Although hydrogen-powered aircraft have been in development since the mid-20th century, they have faced significant obstacles, mainly due to hydrogen’s low energy density compared to kerosene, meaning it takes up about four times as much space as jet fuel. availability and historically low cost.
The infrastructure required to produce and distribute hydrogen is also a challenge. At this year’s Airbus Summit, hosted by the plane maker, Airbus chief Guillaume Faury warned that it was a “huge concern” and could derail the company’s plans to introduce a hydrogen-powered plane by 2035.
In December, Airbus announced plans to test a hydrogen-powered fuel cell engine on the A380 in 2026.
Days before Airbus’ announcement, Rolls-Royce and budget airline EasyJet said they had successfully converted a conventional jet engine to run on liquid hydrogen fuel – a world first they claimed.
Meanwhile, other companies are developing technology aimed at delivering electric planes.

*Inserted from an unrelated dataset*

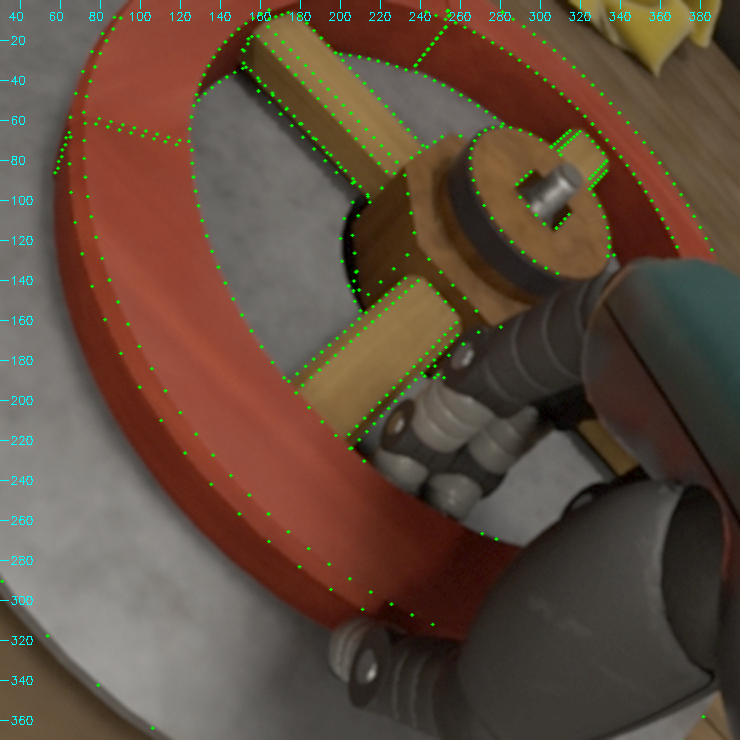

Miftakhov told CNN in 2020 that even compared to “the wildest predictions for battery technology,” hydrogen has the greatest potential for zero-emissions flight than any of its electric rivals.
Meanwhile, ZeroAvia’s Dornier 228 aircraft will conduct a series of test flights from Kemble in the UK’s Lake District before moving on to demonstration flights from other airports.
Miftakhov said in a statement: “This is an important moment not only for ZeroAvia, but for the aviation industry as a whole, as it shows that true zero-emission commercial flight is only a few years away.
“The first flight of our 19-seat aircraft shows how scalable our technology can be and highlights the rapid development of the zero-emission engine. This is just the beginning – we are building the future of sustainable, zero climate impact aviation.”
At a press conference, he called it a “momentous day not just for ZeroAvia or aviation, but for the world,” adding: “Aviation [contribution] “It’s getting bigger and bigger about climate change, and we really need solutions.”
According to the Air Transport Action Group, the booming industry accounts for 2.1% of man-made carbon emissions worldwide and 3.5% of global warming emissions.
“Today we witnessed a big step towards achieving this goal [of decarbonization]”, he said at the press conference.
“There’s still a way to go, but let’s celebrate the achievement.”